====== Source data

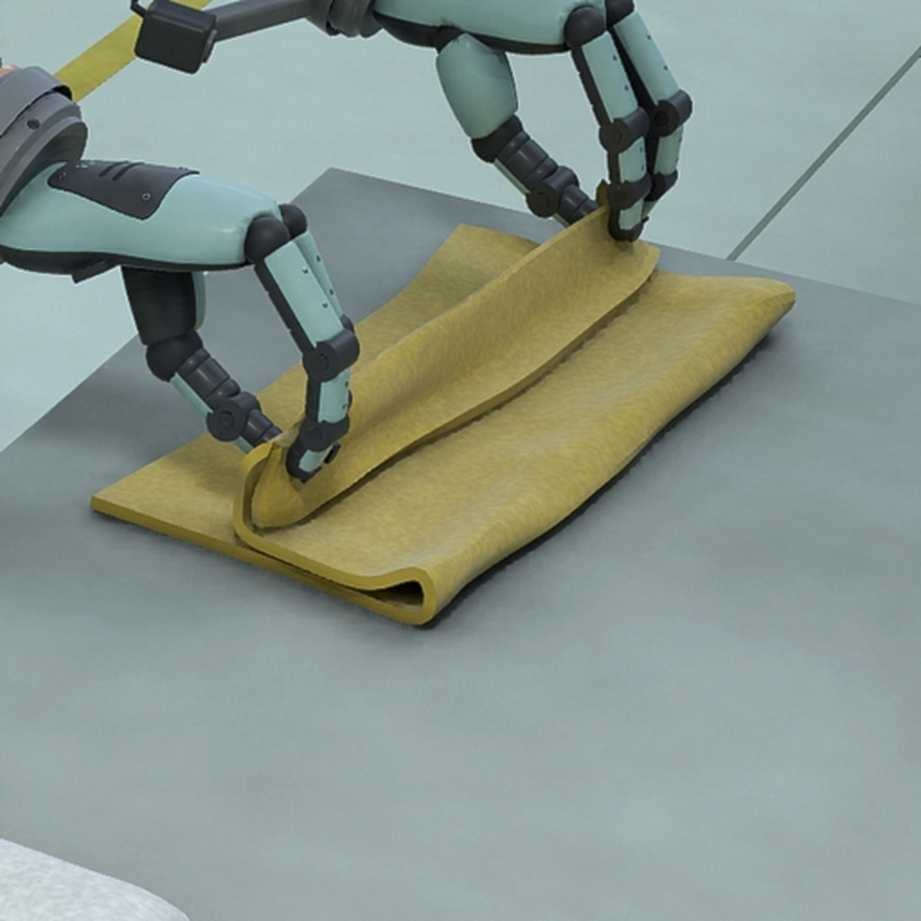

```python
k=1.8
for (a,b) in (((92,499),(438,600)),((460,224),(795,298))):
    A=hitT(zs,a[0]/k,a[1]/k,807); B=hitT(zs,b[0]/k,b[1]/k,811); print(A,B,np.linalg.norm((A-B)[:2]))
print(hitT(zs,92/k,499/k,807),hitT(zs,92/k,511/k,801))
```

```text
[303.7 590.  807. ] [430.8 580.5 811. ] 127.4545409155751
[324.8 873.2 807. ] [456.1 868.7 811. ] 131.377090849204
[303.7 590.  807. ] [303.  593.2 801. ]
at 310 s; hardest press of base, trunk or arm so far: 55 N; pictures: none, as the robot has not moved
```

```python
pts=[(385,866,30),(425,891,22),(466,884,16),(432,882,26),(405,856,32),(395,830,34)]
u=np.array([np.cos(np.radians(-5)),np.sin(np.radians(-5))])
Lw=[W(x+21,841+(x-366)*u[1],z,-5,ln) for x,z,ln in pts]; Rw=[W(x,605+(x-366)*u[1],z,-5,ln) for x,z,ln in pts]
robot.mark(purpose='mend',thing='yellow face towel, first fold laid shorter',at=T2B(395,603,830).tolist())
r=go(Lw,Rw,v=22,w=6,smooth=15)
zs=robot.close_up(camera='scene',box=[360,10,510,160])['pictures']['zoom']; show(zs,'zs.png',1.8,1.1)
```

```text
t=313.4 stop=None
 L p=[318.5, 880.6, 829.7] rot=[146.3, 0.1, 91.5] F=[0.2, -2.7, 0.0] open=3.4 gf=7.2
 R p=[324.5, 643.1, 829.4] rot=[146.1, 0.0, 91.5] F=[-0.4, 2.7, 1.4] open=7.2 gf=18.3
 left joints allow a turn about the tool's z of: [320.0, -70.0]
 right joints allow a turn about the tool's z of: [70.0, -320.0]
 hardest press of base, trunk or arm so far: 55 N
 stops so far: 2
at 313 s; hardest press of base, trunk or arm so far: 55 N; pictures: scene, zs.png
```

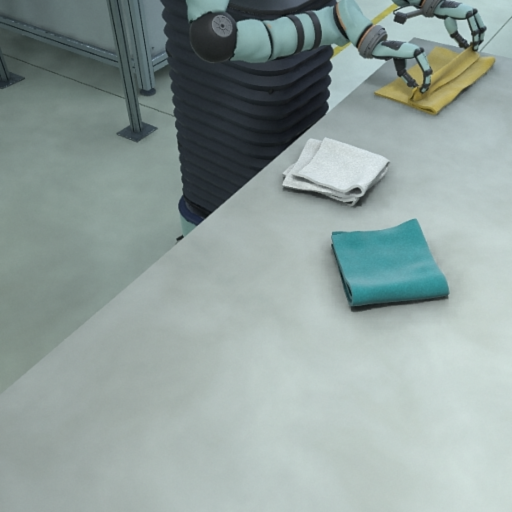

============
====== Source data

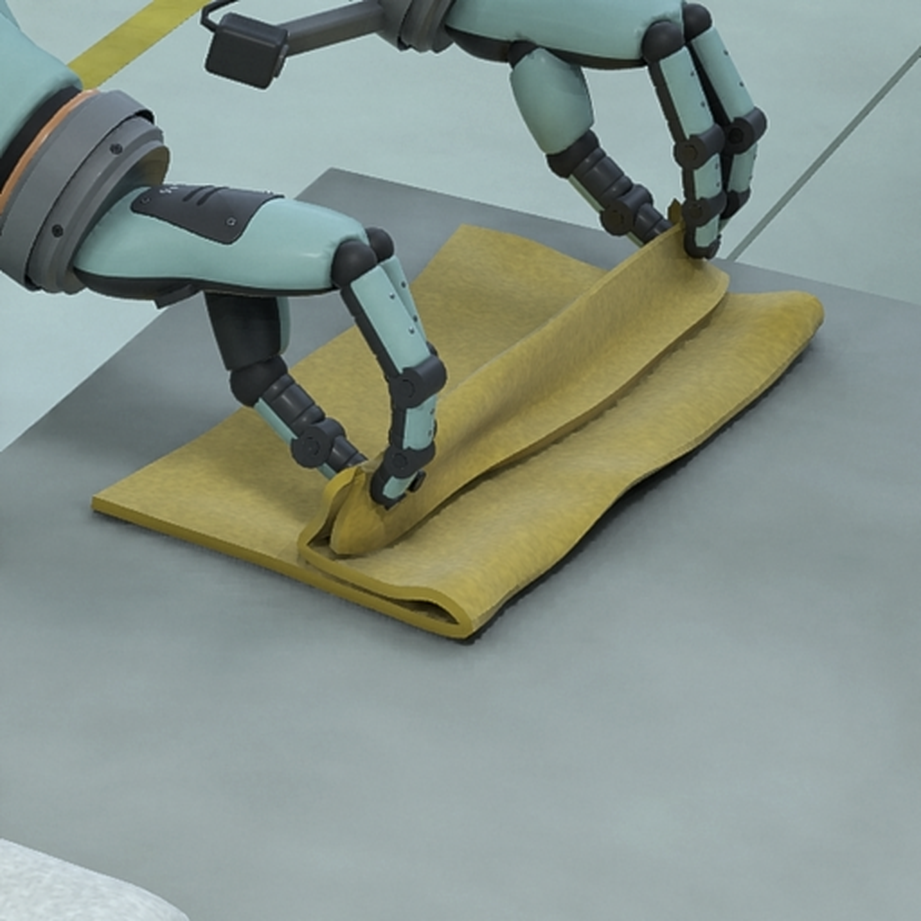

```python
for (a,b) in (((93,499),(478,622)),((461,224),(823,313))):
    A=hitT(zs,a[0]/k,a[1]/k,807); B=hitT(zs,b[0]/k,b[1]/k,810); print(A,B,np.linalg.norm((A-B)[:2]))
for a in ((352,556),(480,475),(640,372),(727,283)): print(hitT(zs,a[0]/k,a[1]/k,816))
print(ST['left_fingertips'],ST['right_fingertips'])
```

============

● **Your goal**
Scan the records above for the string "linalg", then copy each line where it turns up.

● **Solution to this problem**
    A=hitT(zs,a[0]/k,a[1]/k,807); B=hitT(zs,b[0]/k,b[1]/k,811); print(A,B,np.linalg.norm((A-B)[:2]))
    A=hitT(zs,a[0]/k,a[1]/k,807); B=hitT(zs,b[0]/k,b[1]/k,810); print(A,B,np.linalg.norm((A-B)[:2]))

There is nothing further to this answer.